Señor Ministro, ¿empieza a ver ya la relación? Porque es esa supuesta entidad eterna sin existencia real la que precisamente reclaman los nacionalistas mediante la falacia de la manida «diferenciación»; un recurso retórico, tan vacío como despreciable, del que usted se hace eco por doquier a modo de cooperador necesario. Una cooperación que le lleva además asumir como válido el relato independentista y a sostener majaderías como que «las dos partes queremos integrar ese completo pueblo y singular», o como que «hemos de reconstruir el pueblo singular de Catalunya».

Borrell no está solo. En los últimos días un selecto grupo de preclaros socialistas se han sumado públicamente a la conchabanza con los nacionalistas; acaso como parte de una estrategia que tiene por objeto acercarse, dialogar y «empatizar» —Dr. Sánchez dixit— con los postulados nacionalistas a cambio de mantenerse a toda costa en el Gobierno. Entre estas mentes privilegiadas cabe destacar la de Teresa Cunillera, la delegada del Gobierno en Cataluña, que en un programa de la emisora Catalunya Ràdio se mostró partidaria de que se indulte a los líderes independentistas si éstos son condenados por el Tribunal Supremo. Con similar clarividencia, Carmen Calvo, vicepresidenta del Gobierno y ministra de Igualdad, dijo que si el juicio se retrasa «mucho» no «sería lógico alargar la prisión a políticos independentistas presos». En una entrevista concedida a La Vanguardia, Calvo apostó por «tomar otras medidas», algo que ella «podría plantear el juez». Miquel Iceta —un clásico ya del compadreo y la complicidad con el secesionismo— también vería con buenos ojos, según deslizó en el programa La nit a 8TV, la posibilidad de que se decretara libertad provisional para los políticos encarcelados hasta la celebración del juicio. Los tres cargos socialistas fueron a rendir pleitesía ante los medios de comunicación catalanes, como manda la tradición, mostrando esa faz abyecta del socialismo que troca la «desinfección» que pedía el propio Ministro en auténtica desafección por la nación española.

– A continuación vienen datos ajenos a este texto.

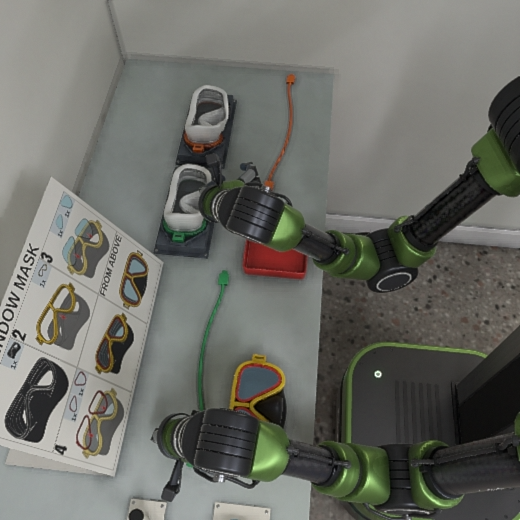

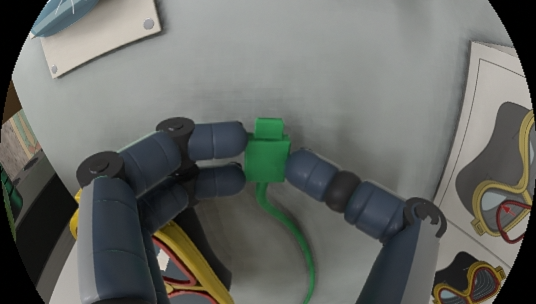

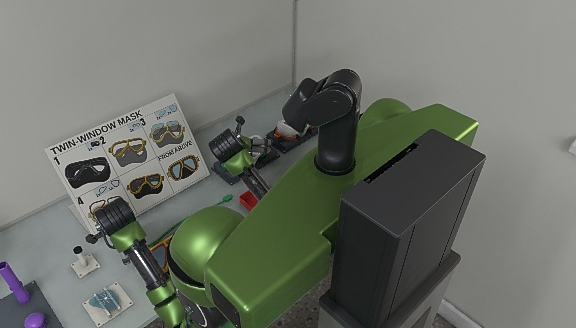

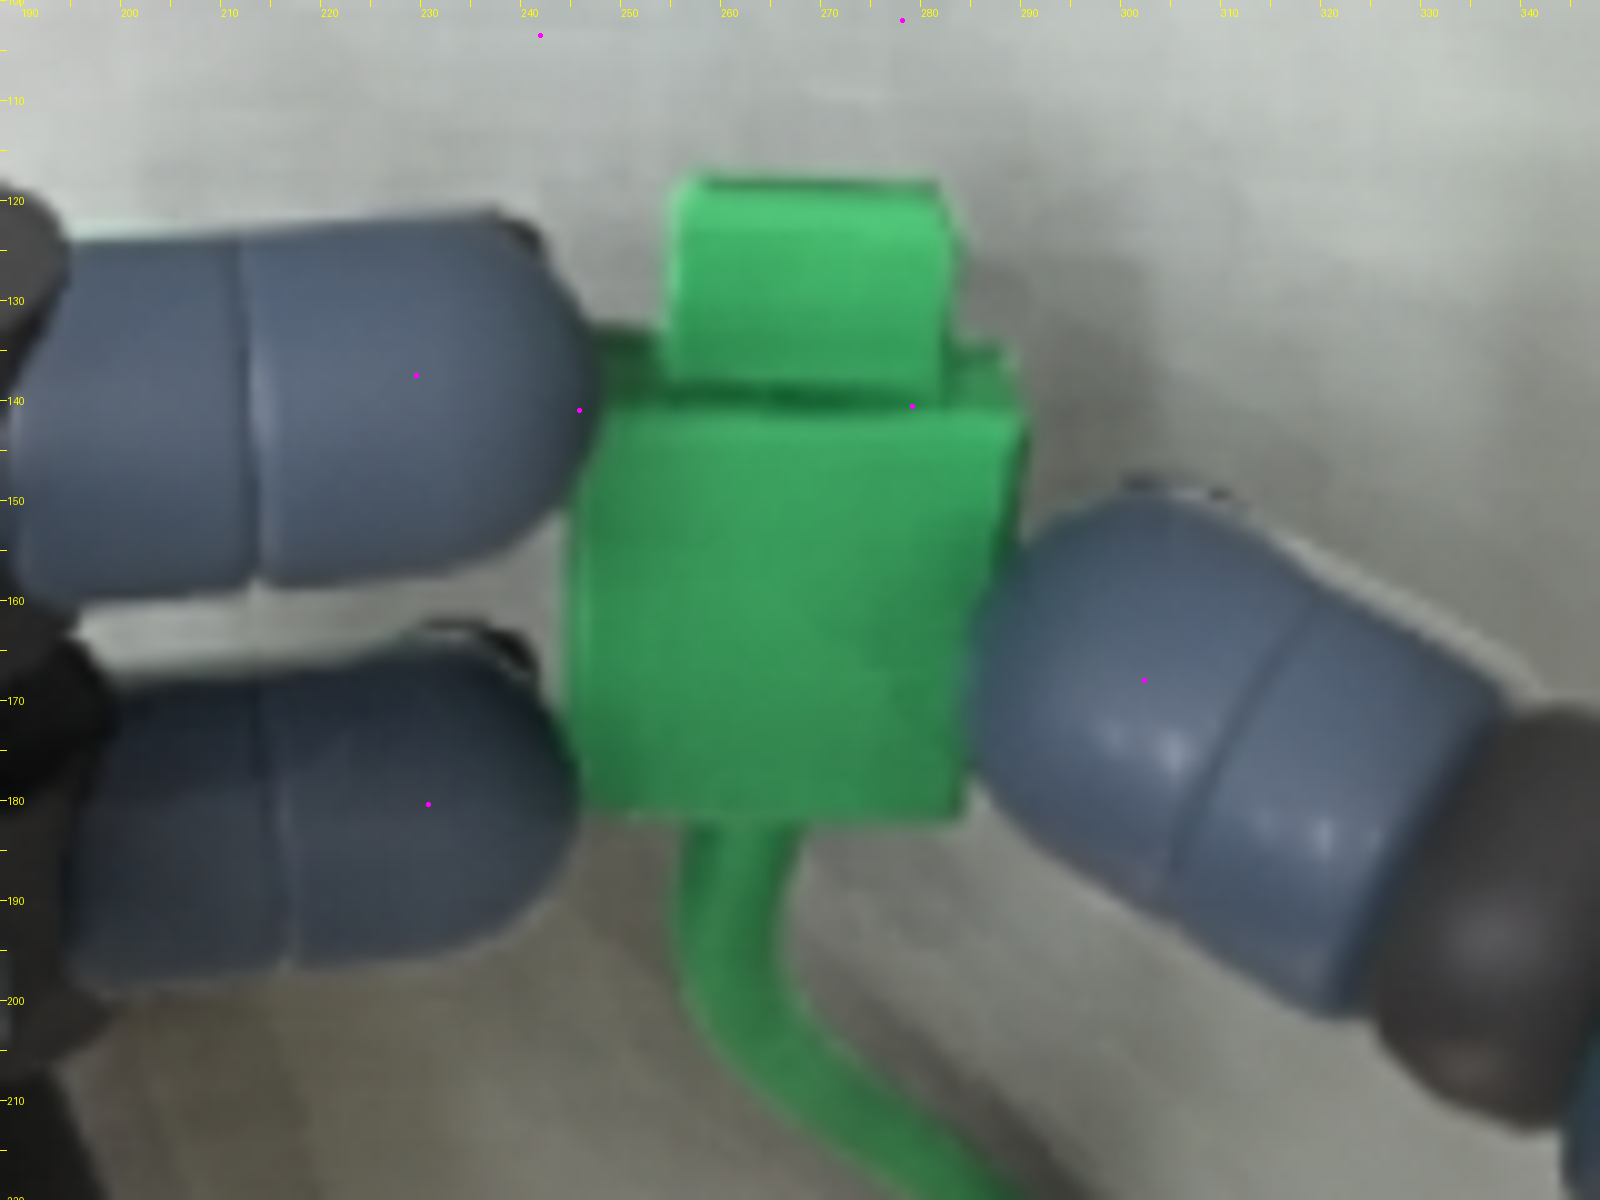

Sentenciaba Borrell en una conferencia sobre la Unión Europea, celebrada en el centro Jean Monnet de la Universidad de Nueva York, que resolver la crisis en Cataluña llevará «si tenemos éxito, veinte años». Contra lo que decía el celebérrimo tango, veinte años sí son algo. Dos décadas son —como poco— el tiempo que lleva gestándose esa tibieza, esa doblez y esa desafección que hoy causan la más grave patología que padece la vida política española. Veinte años son también el tiempo que algunos han tardado, parafraseando a Gardel, en adivinar el parpadeo de las luces que a lo lejos, tenues y engañosas, han marcado el camino de Borrell… y de tantos otros como él.

 

Francisco Javier Fernández Curtiella. Doctor en Filosofía.